On Monday, the court docket within the Moscow suburb of Khimki prolonged Griner’s detention for an additional six months after she appeared for a preliminary listening to held behind closed doorways. Images obtained by the AP confirmed her showing in handcuffs. Griner had beforehand been ordered to stay in pretrial detention till 2 July.
Griner’s detention and trial come at an awfully low level in Moscow-Washington relations. She was arrested at Moscow’s Sheremetyevo Airport lower than per week earlier than Russia despatched troops into Ukraine, which aggravated already-high tensions.
Amid the tensions, Griner’s supporters had taken a low profile in hopes of a quiet decision, till Might, when the State Division reclassified her as wrongfully detained and shifted oversight of her case to its particular presidential envoy for hostage affairs successfully the US authorities’s chief negotiator.
That transfer has drawn extra consideration to Griner’s case, with supporters encouraging a prisoner swap just like the one in April that introduced house Marine veteran Trevor Reed in change for a Russian pilot convicted of drug trafficking conspiracy.
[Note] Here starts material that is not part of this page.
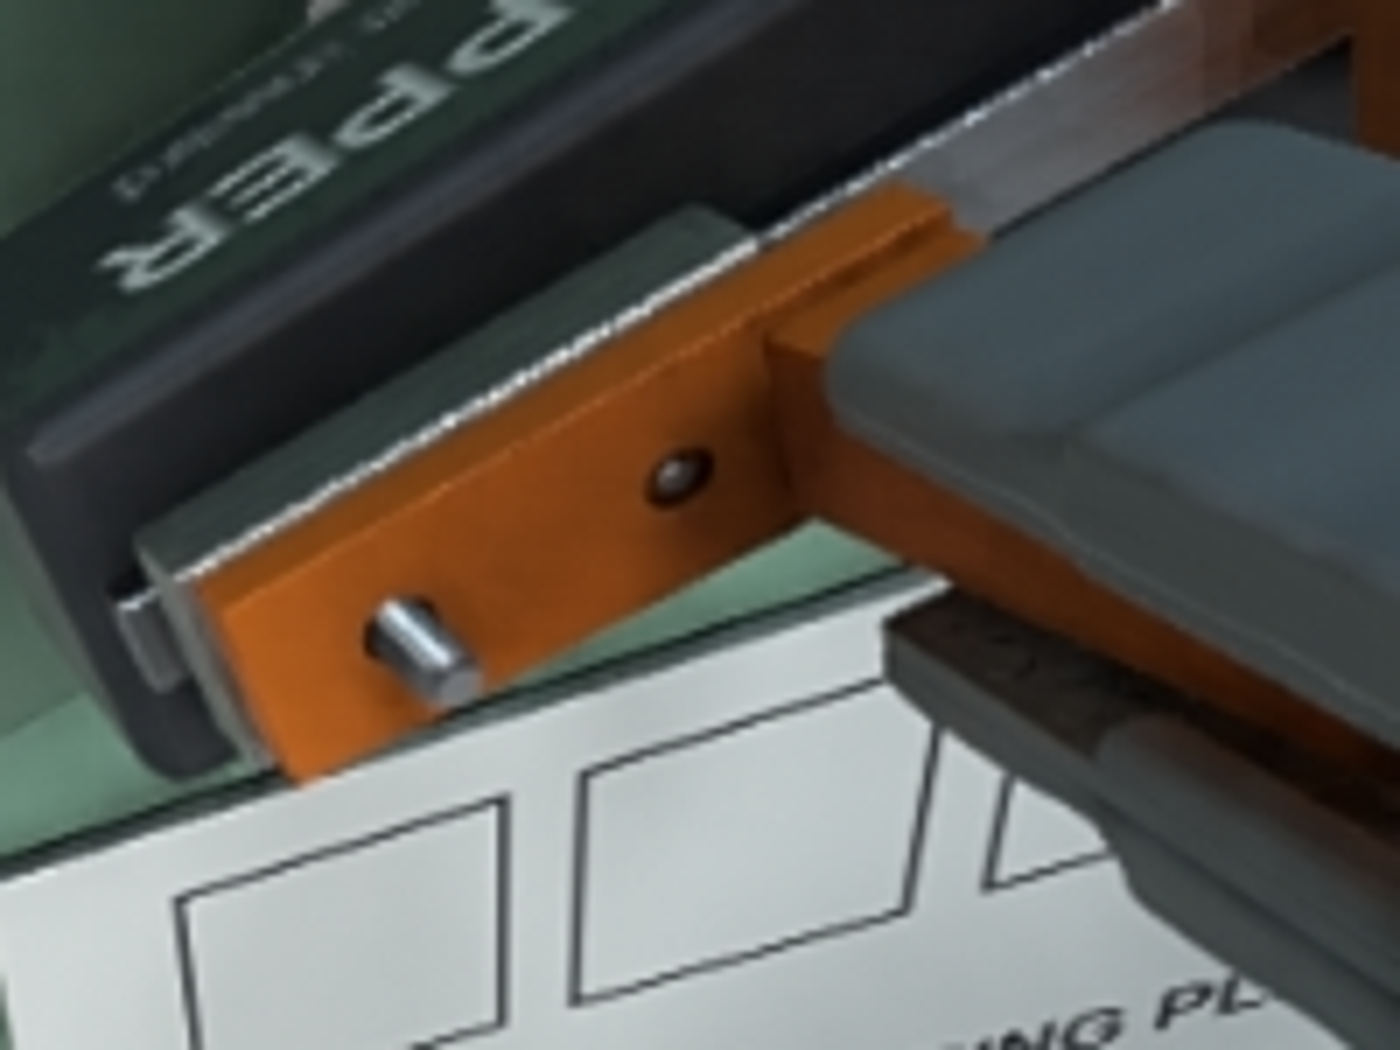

Russian information media have repeatedly raised hypothesis that she could possibly be swapped for Russian arms dealer Viktor Bout, nicknamed “The Service provider of Demise,” who's serving a 25-year sentence on conviction of conspiracy to kill US residents and offering assist to a terrorist group.
Russia has agitated for Bout’s launch for years. However the discrepancy between Griner’s case – she allegedly was present in possession of vape cartridges containing hashish – oil and Bout’s international dealings in weapons might make such a swap unpalatable to the US.
Others have prompt that she could possibly be traded in tandem with Paul Whelan, a former Marine and safety director serving a 16-year sentence on an espionage conviction that the US has repeatedly described as a set-up.
The US secretary of state, Antony Blinken, was requested on Sunday on CNN whether or not a joint swap of Griner and Whelan for Bout was being thought of. He sidestepped the query.
“As a basic proposition ... I've bought no increased precedence than ensuring that People who're being illegally detained in a method or one other around the globe come house,” he mentioned. However “I can’t remark in any element on what we’re doing, besides to say that is an absolute precedence.”
Any swap would apparently require Griner to first be convicted and sentenced, then apply for a presidential pardon, Maria Yarmush, a lawyer specializing in worldwide civil affairs, instructed Kremlin-funded TV channel RT.